Sasha runs her company OUT OF THE FOREST along with real life partner Joseph Cullen. Previous work for the company includes two Award winning plays CALL ME FURY and BURY THE HATCHET. The feedback on the plays has been phenomenal and has taught Sasha to approach “everything with a good sense of humour.” “We can be quite serious having come from a drama setting and then we’re going into emotional places; humour allows audiences to breath and process what they’ve been feeling.” She explains that music also feeds into that as it comments on the piece of theatre. Live folk music is clearly one of the trademarks to the company’s work and helps to tell the story in a unique way. “The company is giving historical facts but at the same time asking themselves ‘where are you in this work’” says Sasha.
Whilst the company explored old murder ballads for BURY THE HATCHET the inspiration usually comes from folk adaptations of the late nineties and noughties, the stuff of Sasha’s adolescence. “I’ve always been very interested in folk music” says Sasha. “My dad’s family is Irish, and I listened to a load of Irish folk music”. She also used to buy CDs of world music, Muddy Waters, Bluegrass “that type of thing” and all of that fermented into her musical tastes.
VIDEO: SASHA WILSON with guitar accompanist DAVID LEOPOLD
The work of the company also brings women centre stage, so it seems apt to ask Sasha about her thoughts on feminism. “Ultimately feminism is about creating a space in which female voices can really sing” she explains. “There’s no putting them in a box, no putting the mute on them, they are just allowed to express their own truth in a way that is meaningful.” There is much to explore that Sasha has not lived through herself, but she uses her own experience to connect with others so that she can “see what we’ve got to share.” “It’s just about sharing your truth and making space for other people to have their space, so everyone’s voice has equal value in the room.”
Clearly there is also a strong feminist angle in LOUISA & JO (& ME), but Sasha insists that while she is remaining true to Louisa’s personal history as a woman, she is also dealing with those things that make us all human. “I’m a middle-class white female from Boston” Sasha admits “but the show is about what’s human and true about all of us; about growing up and how families are messed up, and how we learn to love our ‘messed up’”.
Louisa’s real life differs from the one portrayed in the book so it’s not a straight forward story. While Sasha is struggling with the historical facts of Louisa’s life, she also needs to structure a play “so that it’s satisfying”. “How do I remain true to Louisa and to what happened? How do I make it emotionally true if it can’t be true?” The example Sasha gives is that in real life Louisa’s sister portrayed as Beth did not see Meg get married because she had already died before the wedding took place, but in the book she does. Sasha offers a quote from Louisa:
‘I had a sad life, so I wrote jolly tales.’
“If it’s wish fulfilment, is it so wrong?” questions Sasha.

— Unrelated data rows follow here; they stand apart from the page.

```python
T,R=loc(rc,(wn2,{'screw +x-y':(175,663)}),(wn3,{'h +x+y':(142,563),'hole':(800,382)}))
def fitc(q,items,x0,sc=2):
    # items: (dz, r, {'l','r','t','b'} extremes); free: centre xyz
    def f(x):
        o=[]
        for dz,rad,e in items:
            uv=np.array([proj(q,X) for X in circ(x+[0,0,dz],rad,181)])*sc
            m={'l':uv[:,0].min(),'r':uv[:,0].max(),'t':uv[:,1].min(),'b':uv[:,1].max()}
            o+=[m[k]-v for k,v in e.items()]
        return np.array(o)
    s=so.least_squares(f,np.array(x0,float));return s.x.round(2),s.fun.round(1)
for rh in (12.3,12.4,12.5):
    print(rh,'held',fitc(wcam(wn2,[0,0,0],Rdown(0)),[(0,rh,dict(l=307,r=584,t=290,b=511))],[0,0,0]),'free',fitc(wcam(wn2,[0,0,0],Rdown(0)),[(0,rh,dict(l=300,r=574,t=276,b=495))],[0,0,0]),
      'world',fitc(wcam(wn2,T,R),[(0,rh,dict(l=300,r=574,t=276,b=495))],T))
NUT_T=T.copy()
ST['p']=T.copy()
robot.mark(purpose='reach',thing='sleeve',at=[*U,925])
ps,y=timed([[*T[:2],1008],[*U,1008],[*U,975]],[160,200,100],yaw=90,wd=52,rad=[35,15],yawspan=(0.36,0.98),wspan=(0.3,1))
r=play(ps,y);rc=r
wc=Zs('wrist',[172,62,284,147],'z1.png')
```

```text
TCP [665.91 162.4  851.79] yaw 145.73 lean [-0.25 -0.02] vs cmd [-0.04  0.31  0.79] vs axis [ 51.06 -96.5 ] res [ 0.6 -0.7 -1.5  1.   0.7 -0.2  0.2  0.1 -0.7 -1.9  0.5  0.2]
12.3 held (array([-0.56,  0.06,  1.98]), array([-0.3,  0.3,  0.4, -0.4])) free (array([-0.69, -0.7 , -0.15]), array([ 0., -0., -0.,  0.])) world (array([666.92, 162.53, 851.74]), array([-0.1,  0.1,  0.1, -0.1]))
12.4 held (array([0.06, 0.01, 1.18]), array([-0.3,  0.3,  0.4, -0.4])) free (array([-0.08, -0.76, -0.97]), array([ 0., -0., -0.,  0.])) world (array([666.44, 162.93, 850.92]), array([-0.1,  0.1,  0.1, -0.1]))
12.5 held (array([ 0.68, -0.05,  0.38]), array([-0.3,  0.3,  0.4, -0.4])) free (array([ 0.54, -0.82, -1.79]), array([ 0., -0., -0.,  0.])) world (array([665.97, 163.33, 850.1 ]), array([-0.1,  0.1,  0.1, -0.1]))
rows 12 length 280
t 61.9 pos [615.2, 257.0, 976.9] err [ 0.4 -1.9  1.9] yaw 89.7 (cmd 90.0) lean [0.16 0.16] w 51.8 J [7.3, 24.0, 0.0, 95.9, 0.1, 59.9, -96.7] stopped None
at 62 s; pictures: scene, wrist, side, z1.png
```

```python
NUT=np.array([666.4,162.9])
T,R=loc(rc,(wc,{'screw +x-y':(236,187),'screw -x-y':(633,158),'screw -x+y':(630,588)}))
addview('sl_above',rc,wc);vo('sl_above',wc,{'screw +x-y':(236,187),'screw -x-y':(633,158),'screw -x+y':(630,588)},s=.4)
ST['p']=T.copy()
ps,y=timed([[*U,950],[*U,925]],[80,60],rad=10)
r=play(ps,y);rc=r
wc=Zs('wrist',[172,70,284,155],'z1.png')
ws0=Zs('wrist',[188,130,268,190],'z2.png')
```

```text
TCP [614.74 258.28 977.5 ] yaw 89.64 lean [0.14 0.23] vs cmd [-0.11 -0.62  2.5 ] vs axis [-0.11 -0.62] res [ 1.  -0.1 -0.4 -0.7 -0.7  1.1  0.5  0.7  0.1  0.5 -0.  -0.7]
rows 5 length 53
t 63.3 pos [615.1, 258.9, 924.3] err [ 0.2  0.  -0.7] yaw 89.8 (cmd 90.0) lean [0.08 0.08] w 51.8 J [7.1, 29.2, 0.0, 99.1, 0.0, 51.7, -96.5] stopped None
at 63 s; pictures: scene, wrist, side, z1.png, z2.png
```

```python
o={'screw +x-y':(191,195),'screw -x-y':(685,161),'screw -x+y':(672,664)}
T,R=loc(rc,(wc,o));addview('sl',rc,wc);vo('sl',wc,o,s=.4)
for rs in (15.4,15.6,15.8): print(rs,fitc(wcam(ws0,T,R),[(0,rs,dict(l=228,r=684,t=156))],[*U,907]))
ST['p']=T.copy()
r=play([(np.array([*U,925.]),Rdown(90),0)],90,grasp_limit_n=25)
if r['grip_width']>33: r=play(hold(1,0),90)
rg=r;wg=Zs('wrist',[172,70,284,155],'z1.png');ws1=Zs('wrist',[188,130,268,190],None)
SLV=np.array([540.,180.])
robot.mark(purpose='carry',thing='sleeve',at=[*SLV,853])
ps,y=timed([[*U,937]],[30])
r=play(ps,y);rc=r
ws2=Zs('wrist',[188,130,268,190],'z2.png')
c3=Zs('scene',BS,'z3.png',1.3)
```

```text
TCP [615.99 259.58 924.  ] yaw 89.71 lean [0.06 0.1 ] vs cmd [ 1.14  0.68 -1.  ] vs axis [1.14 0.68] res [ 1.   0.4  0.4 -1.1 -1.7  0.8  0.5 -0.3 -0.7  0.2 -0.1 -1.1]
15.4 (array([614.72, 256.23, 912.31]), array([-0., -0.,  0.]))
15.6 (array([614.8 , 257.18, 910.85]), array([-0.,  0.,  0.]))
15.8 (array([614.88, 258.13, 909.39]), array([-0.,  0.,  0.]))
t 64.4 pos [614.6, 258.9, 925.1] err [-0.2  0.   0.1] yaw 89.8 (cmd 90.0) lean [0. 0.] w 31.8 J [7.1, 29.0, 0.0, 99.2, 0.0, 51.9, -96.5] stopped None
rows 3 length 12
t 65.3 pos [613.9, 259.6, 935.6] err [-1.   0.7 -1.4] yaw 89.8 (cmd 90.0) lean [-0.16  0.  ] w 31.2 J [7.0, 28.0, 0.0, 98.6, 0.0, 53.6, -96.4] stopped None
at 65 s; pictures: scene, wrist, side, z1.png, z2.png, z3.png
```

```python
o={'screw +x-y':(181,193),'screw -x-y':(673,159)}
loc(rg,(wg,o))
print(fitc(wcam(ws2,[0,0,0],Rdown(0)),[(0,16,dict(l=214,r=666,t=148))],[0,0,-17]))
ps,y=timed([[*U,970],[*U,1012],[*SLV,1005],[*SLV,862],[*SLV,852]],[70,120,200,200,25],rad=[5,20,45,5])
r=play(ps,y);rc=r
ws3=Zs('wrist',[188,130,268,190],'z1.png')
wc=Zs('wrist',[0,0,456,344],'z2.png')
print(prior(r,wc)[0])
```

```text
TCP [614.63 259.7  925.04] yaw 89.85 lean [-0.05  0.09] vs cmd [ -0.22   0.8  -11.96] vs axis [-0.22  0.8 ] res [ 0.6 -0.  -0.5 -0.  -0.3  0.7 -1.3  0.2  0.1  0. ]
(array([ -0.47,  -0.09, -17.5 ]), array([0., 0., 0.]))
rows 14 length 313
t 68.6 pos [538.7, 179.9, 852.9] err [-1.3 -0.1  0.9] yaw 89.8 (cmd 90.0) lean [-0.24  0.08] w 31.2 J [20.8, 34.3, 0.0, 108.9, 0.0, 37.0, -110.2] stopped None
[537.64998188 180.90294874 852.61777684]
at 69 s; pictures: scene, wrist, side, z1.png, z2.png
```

Before Louisa skyrocketed to fame with LITTLE WOMEN, she wrote under the pseudonym 'AM Barnard' writing gothic thrillers filled with all things scandalous and unladylike.
“I don’t want to do her dirty, but I don’t love them all” admits Sasha. “Some are very much to my taste, a long love chase, very fun, very swashbuckling but what it does in far ranging adventure it lacks in interiority.” It was not what the world wanted, and Louisa’s publisher asked her to ‘write a girl’s novel’ instead, and that gave Louisa licence to go into the personal struggles of all of her family, focusing in on the home, on Orchard House and her own sister’s lives.
This thought is what led Sasha to the realisation about her reluctance to talk about her own life. “Why would anyone care about my history?” she questions “but then I realised it’s important because if these things have affected you, they have also affected other people.” It makes her wonder if it isn’t social conditioning that devalues home spun stories. “They don’t have as much pith and moment as a tale from the high seas, but they are about real experiences.”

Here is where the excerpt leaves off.